IRA FLATOW: Triploid oyster.
TARA SCULLY: And what that means is you have three sets of DNA. You and I and Imani all have two sets from your mom and dad, but the way he did– he did several different techniques, but ultimately what he did was he figured out a way to have a tetraploid, which has four, and then a diploid have a baby. And it’s because the tetraploid can give two sets of their chromosomes, and that’s a male, and then the female gives one set, and then you have a baby that has three sets.
And so the reason why that’s important is because they’re infertile, which sounds weird, but this means that it grows faster, it’s not susceptible to disease like the normal oyster is, and it grows to market size much quicker because it doesn’t have to reproduce. So the reason why you can’t eat oysters during the months without an R is because they’re putting all their energy into making sperm and eggs. And so they shrink up, and they’re making their sperm and eggs, and they don’t taste as good. These you can eat all year round. And so that’s another benefit of aquaculture.
IRA FLATOW: Are they actually growing them out in the oceans?
TARA SCULLY: Yeah.
IRA FLATOW: Yeah. Wow, and hopefully they’ll take over more of the population?
TARA SCULLY: Well, these are the aquaculture oysters. These are the ones that we’re growing in aquaculture.
IRA FLATOW: I see. And Imani, what inspired you to get into writing your thesis and founding Minorities in Aquaculture?
IMANI BLACK: Yeah. Well, I didn’t expect to do either, but 2020 had different plans, and so I just kind of took the opportunity. I wasn’t expecting to do it at the same time, but they sort of kind of cascaded, and I really kind of– after being an oyster farmer for six years before starting both, I had to be really intentional about, well, I’ve got this beast of a train that’s moving on with Minorities in Aquaculture. I need to think of a thesis project that is really going to tie into that so I can be efficient on reading. There’s a lot of reading in master’s programs, so I was just trying to cut that down in half really.
[LAUGHTER]
IRA FLATOW: I was going to ask you how fast you can shuck an oyster, but I’m going to–
IMANI BLACK: Oh, I got a video in the back. You want to see? It’s like five seconds probably.
IRA FLATOW: Five seconds?
IMANI BLACK: Yeah. I can’t do that consistently. I’m not doing any shucking contest, but I was just saying to Tara I should have had like a little basket of shells. I should have just like been, anybody want a shucked oyster? Shucked them and thrown them out there, because–
IRA FLATOW: Wow. Wow.
IMANI BLACK: I can be efficient when I need to be.
[LAUGHTER]
IRA FLATOW: I’m afraid to ask this next question now, but what do you want our audience to take home tonight, to know about their seafood? What should they take home in the message?

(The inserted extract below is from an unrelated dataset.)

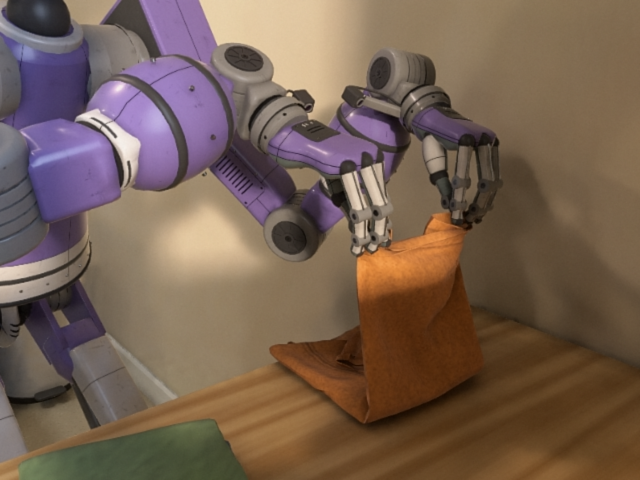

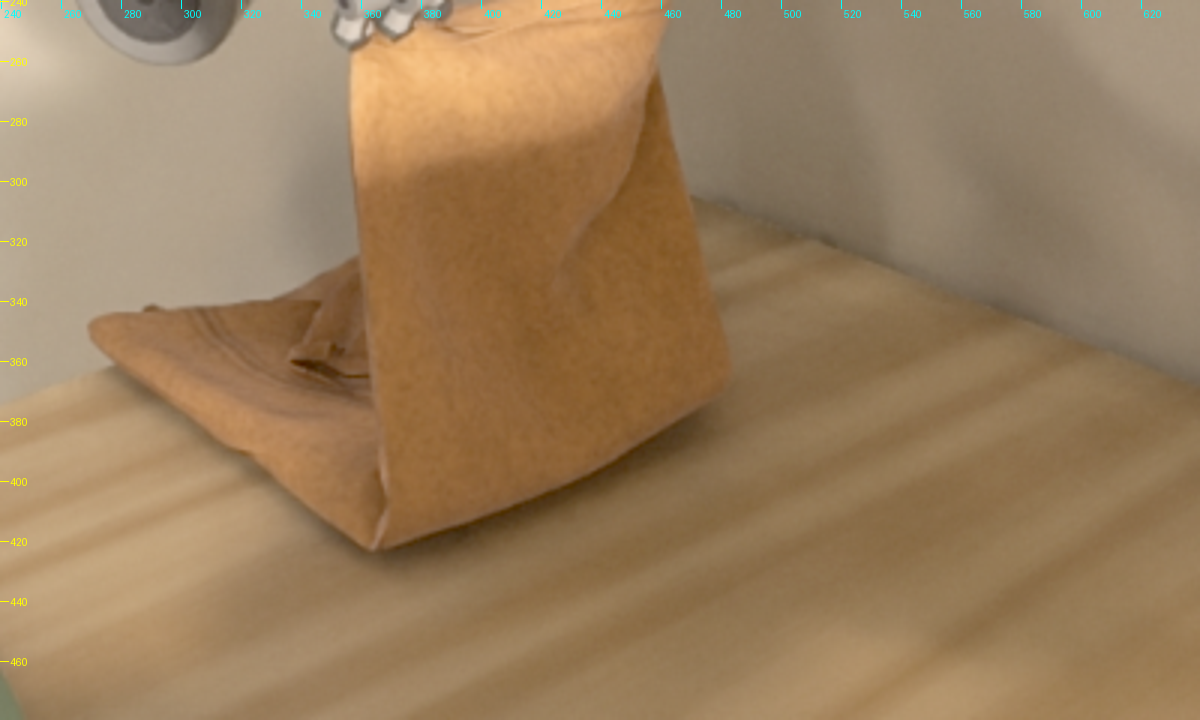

IMANI BLACK: Yeah. I think for me, just know where your seafood is coming from, right? Local seafood is how you become more sustainable. That’s the buzzword with people in our food security is sustainability. The way to be more sustainable with your seafood, one, eat more oysters. Oysters are the most sustainable protein on the planet compared to beef, chicken, all the things. So eat more oysters.
[APPLAUSE]
Second, just know where your seafood is coming from. Get it from a local source. Really shake hands with that person so that you can say for yourself that you understand how it’s being produced, how it’s being harvested, and you can be OK with that, and you can support that in any way that you want to.
IRA FLATOW: Great final message. I want to thank both of you for taking time to be with us today. Imani Black, aquaculturist, grad student University of Maryland Center for Environmental Science, and Tara Scully, biologist, associate professor at GWU here in DC. Thank you, again, both for coming in.